Although celebrities like Bruce Willis, Patrick Stewart and Sean Connery  may be rocking the bald look, not everyone is at ease with a visible scalp. Yet genetics, illness, stress and drug side-effects may cause significant hair loss in men and women, whether you like it or not.

“The most common cause of hair loss is male-pattern baldness caused by the effects of a hormone (DHT) on the follicles. It causes a process of miniaturization whereby the follicle gets finer and finer until it eventually disappears,” says Dr. Richard Moore, medical director of The Lifestyle Center. He adds that men are not the only ones affected by this form of hair loss. “It’s estimated that more than 20 million women suffer from the same condition. There are a number of other causes of hair loss, including traction alopecia (pulling of the hair), thyroid disorders, medication induced and a few autoimmune causes.”

Regardless of cause, people who want to slow hair loss or regain a full head of hair have several options that go far beyond the ‘plug transplants’ of the past.
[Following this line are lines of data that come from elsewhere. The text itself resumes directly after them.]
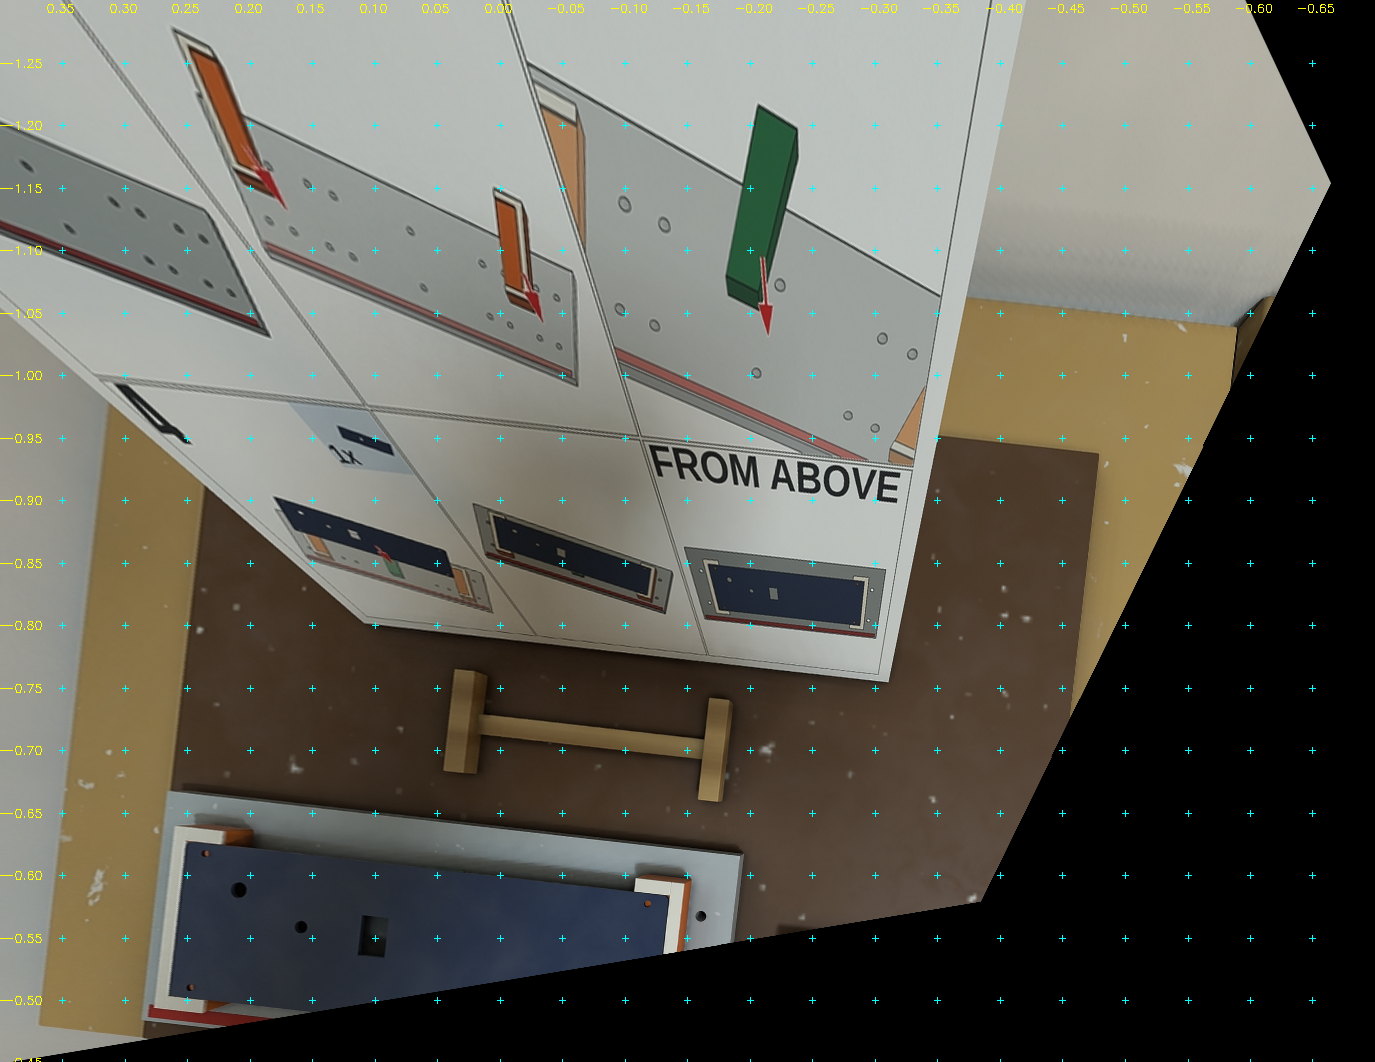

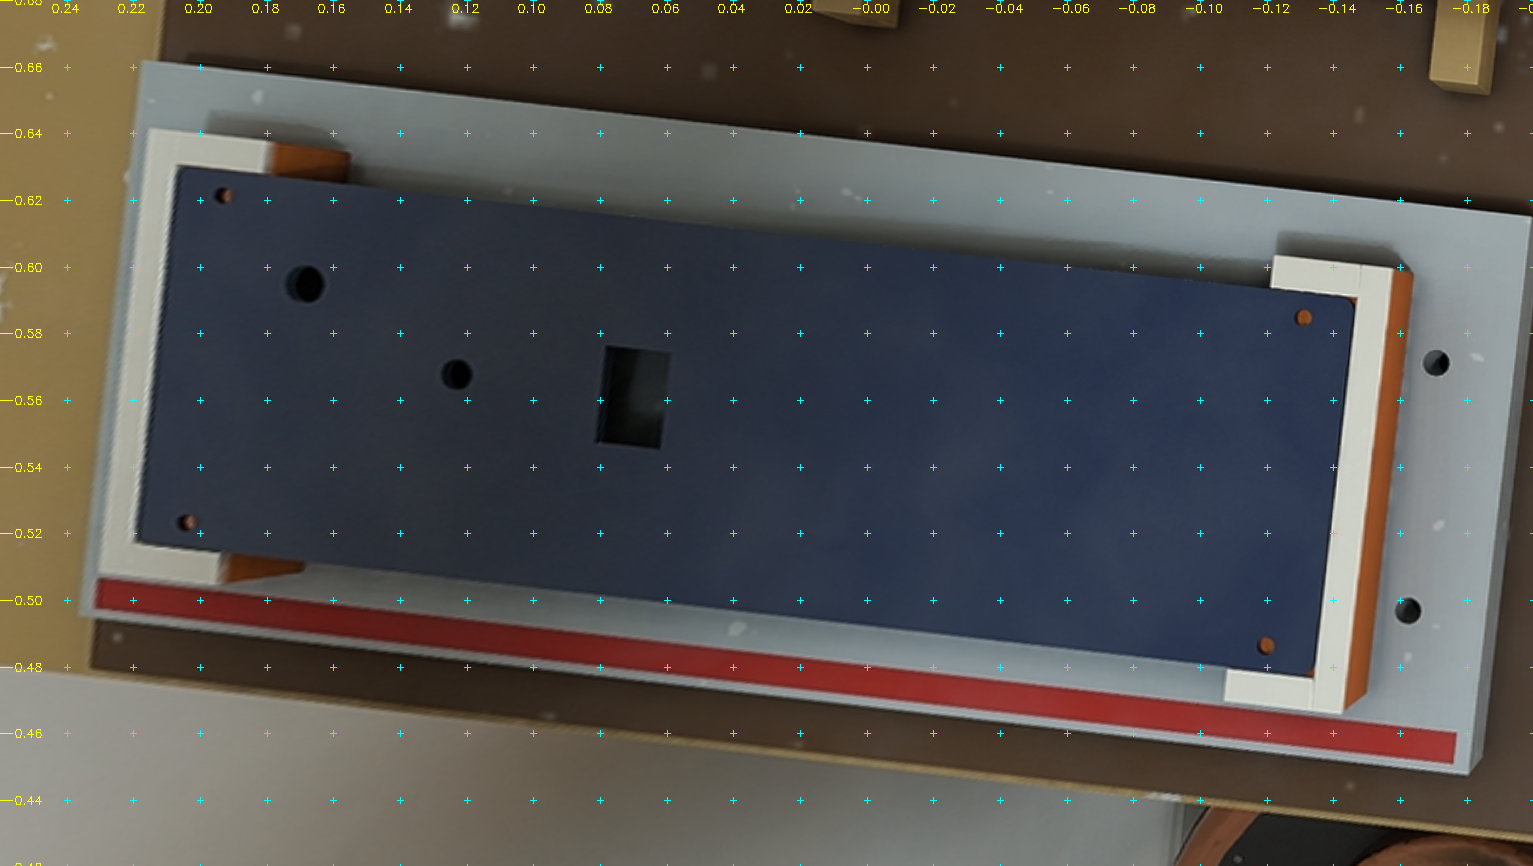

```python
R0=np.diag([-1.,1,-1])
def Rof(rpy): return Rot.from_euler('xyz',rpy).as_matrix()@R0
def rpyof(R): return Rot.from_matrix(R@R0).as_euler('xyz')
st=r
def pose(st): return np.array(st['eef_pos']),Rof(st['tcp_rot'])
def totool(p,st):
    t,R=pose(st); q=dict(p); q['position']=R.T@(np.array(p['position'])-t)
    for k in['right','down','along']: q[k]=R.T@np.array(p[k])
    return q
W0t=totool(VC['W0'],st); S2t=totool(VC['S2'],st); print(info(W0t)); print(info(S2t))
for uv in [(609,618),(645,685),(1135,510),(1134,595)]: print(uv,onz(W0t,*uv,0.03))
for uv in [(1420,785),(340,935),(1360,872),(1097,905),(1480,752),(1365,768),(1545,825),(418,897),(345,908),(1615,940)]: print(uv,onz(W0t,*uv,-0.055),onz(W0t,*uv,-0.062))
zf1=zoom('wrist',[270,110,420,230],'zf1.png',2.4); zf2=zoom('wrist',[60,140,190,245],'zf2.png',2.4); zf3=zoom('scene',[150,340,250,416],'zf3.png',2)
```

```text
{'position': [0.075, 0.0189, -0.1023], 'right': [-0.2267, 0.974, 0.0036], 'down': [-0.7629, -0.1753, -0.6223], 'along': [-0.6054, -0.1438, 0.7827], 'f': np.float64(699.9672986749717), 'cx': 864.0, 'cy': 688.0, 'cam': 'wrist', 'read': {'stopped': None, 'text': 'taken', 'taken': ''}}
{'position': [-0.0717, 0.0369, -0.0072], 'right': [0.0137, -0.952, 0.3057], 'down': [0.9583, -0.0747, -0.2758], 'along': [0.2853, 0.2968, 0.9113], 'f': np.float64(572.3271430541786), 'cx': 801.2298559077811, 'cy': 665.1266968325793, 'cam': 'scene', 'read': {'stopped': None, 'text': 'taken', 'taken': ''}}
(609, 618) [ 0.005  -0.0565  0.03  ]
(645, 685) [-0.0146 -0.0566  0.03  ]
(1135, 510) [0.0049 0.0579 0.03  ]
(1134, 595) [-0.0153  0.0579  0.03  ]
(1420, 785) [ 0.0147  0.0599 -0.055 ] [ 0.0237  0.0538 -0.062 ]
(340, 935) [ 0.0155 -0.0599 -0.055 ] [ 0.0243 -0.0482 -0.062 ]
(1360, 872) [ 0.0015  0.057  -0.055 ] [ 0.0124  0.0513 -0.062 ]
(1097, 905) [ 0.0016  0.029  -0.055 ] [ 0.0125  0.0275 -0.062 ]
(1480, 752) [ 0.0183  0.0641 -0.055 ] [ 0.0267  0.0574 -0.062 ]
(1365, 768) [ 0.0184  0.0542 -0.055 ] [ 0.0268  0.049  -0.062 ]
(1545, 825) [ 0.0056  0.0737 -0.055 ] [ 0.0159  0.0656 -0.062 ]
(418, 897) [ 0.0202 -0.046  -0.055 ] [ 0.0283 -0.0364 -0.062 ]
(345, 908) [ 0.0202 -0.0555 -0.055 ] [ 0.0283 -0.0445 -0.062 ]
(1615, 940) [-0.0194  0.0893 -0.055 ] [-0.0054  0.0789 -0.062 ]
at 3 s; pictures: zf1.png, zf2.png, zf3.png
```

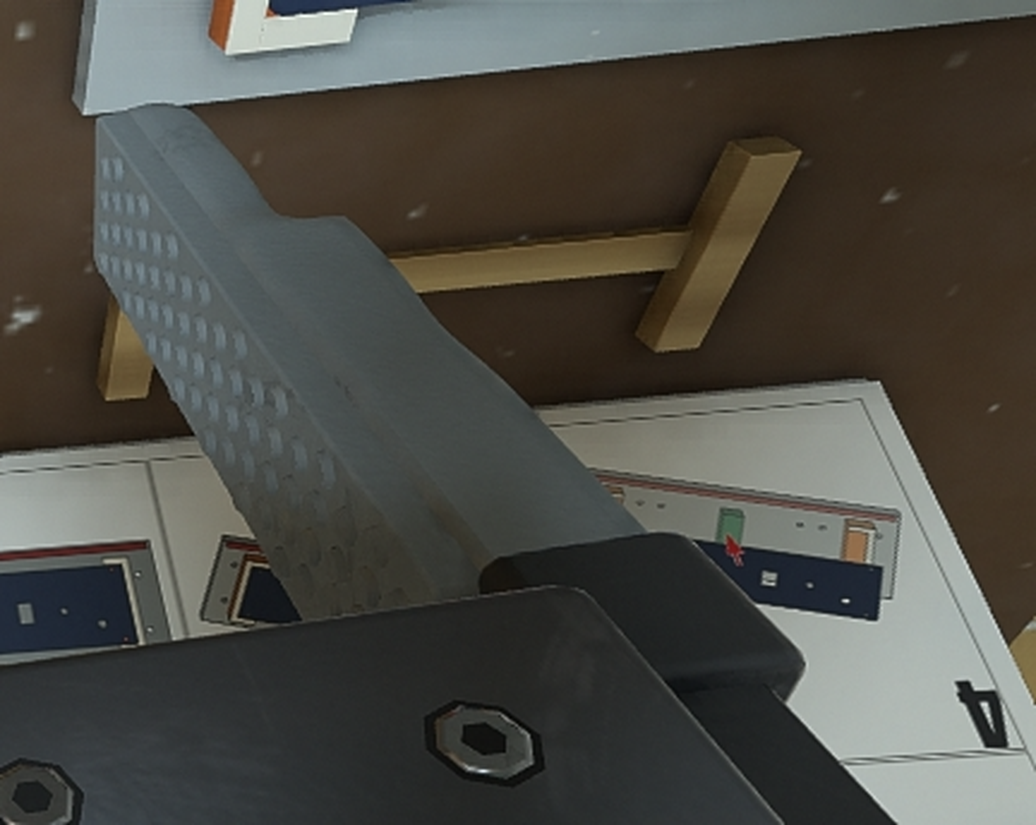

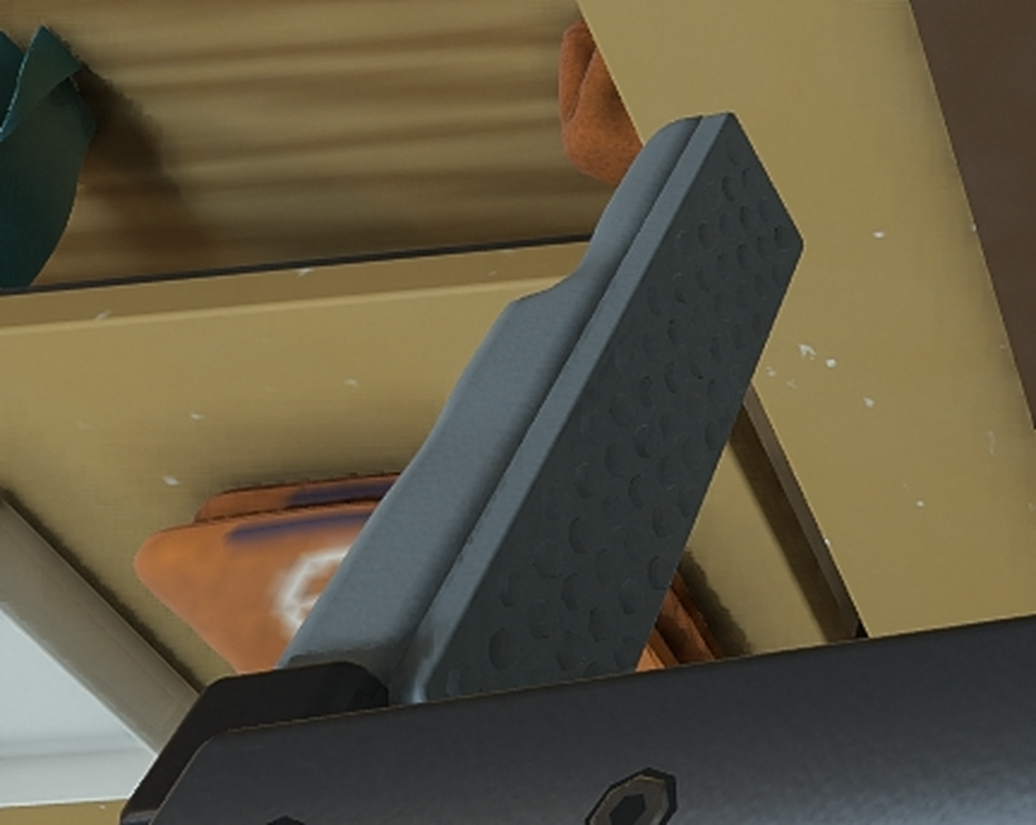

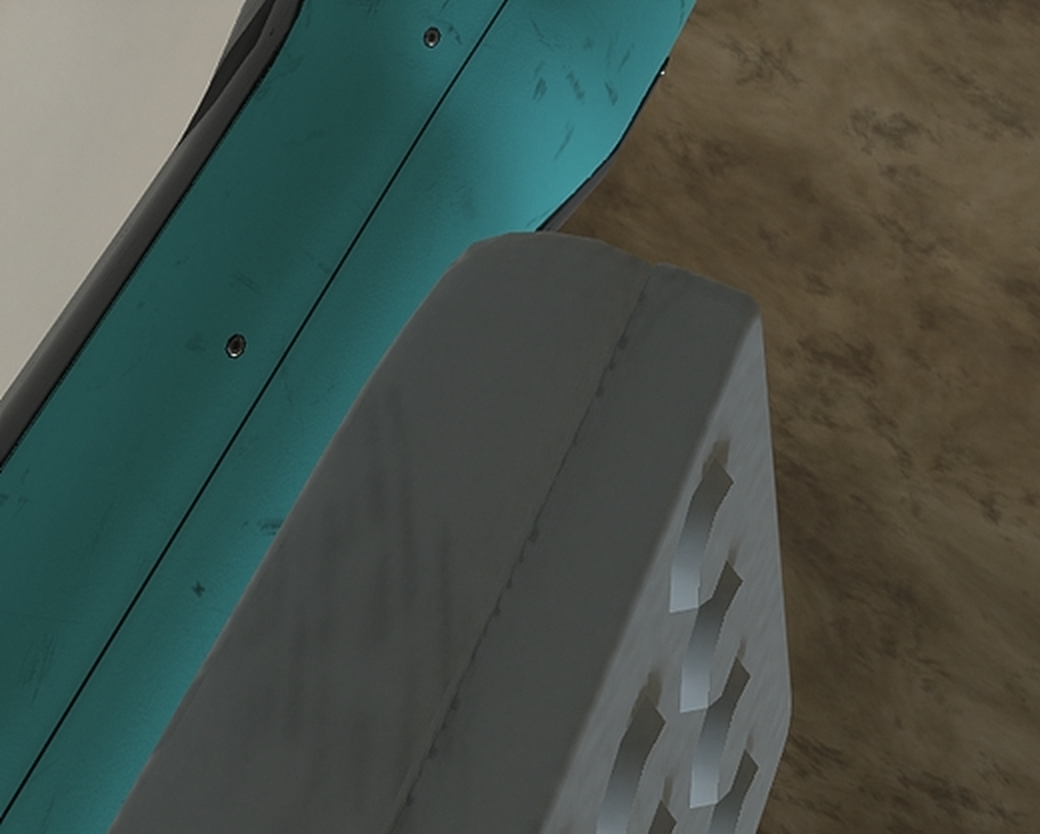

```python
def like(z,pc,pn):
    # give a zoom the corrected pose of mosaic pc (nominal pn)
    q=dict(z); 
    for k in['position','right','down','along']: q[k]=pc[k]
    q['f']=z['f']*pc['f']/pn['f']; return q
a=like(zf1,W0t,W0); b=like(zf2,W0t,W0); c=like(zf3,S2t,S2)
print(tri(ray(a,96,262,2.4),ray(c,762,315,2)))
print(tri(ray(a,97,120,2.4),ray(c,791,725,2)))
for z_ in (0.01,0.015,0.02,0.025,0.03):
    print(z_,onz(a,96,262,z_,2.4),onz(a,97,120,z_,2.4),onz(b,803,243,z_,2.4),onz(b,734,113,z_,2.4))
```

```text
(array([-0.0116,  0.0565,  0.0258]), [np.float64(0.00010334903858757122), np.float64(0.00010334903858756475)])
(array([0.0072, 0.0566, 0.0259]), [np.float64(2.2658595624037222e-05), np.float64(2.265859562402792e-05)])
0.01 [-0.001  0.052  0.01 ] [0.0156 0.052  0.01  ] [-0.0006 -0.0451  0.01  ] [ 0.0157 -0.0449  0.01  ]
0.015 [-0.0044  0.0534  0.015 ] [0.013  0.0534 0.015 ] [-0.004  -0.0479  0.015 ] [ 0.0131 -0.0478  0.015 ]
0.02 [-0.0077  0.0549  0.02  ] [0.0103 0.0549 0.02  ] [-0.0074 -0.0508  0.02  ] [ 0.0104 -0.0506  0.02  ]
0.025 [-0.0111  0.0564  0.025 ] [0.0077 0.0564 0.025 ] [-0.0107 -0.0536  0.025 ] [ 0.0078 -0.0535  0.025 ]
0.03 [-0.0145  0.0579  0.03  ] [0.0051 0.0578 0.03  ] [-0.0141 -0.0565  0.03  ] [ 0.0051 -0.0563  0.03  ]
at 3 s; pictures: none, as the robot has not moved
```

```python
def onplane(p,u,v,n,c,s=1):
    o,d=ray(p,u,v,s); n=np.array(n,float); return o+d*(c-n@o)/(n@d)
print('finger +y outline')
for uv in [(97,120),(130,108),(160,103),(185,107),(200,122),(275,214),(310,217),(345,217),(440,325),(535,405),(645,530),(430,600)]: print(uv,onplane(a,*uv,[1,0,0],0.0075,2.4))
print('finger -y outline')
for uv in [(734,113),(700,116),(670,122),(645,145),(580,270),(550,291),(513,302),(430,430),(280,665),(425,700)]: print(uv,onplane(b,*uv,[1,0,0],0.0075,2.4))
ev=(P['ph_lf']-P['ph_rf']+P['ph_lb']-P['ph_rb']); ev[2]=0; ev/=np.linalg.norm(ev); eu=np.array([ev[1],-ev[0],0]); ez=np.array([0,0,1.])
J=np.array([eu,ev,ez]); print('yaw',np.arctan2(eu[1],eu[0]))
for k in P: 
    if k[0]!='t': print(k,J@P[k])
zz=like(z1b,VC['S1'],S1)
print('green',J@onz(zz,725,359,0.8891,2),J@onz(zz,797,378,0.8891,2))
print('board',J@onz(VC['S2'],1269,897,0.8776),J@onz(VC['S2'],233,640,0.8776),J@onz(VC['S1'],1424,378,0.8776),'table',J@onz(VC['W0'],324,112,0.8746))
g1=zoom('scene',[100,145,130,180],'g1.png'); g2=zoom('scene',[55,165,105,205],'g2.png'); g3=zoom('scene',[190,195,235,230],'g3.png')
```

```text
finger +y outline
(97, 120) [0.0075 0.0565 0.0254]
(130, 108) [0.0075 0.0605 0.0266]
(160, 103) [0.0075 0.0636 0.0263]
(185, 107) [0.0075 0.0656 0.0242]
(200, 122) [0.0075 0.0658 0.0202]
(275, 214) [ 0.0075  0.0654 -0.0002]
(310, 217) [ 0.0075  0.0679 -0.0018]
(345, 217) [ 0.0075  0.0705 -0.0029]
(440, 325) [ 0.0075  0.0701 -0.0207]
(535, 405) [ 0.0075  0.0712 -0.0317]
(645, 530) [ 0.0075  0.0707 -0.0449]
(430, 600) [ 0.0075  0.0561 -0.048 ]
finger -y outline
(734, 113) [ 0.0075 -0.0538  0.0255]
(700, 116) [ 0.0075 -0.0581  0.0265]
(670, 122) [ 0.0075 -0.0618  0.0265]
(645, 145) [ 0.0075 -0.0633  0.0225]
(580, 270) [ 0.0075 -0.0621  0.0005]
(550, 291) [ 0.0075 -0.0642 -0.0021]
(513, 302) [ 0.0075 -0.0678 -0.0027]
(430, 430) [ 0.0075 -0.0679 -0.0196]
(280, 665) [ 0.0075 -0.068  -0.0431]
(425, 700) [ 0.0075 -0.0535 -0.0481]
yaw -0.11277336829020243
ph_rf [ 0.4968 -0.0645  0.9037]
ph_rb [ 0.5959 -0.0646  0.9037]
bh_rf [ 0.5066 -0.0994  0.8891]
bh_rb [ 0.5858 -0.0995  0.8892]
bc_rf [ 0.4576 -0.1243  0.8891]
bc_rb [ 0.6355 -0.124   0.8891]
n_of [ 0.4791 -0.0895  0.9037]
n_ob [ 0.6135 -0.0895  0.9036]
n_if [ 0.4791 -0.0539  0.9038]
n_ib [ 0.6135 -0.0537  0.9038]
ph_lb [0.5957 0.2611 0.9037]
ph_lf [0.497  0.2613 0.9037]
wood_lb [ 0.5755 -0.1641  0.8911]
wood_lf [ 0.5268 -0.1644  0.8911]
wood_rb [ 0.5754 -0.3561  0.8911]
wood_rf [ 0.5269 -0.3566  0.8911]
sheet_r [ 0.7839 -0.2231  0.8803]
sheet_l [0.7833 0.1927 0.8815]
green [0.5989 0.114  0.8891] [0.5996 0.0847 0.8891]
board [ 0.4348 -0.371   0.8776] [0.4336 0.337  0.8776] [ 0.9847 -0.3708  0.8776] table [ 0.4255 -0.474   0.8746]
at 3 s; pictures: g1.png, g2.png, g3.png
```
One of the most common and simplest alternatives is the use of over-the-counter Rogaine or prescription Propecia.

Rogaine is a topical medication applied directly to the scalp, while Propecia is taken orally. Both medicines may have some side-effects and are not a solution for everyone. Other products for thickening hair and encouraging new growth exist, although Rogaine and Propecia are the only medications for hair loss currently approved by the U.S. Food and Drug Administration.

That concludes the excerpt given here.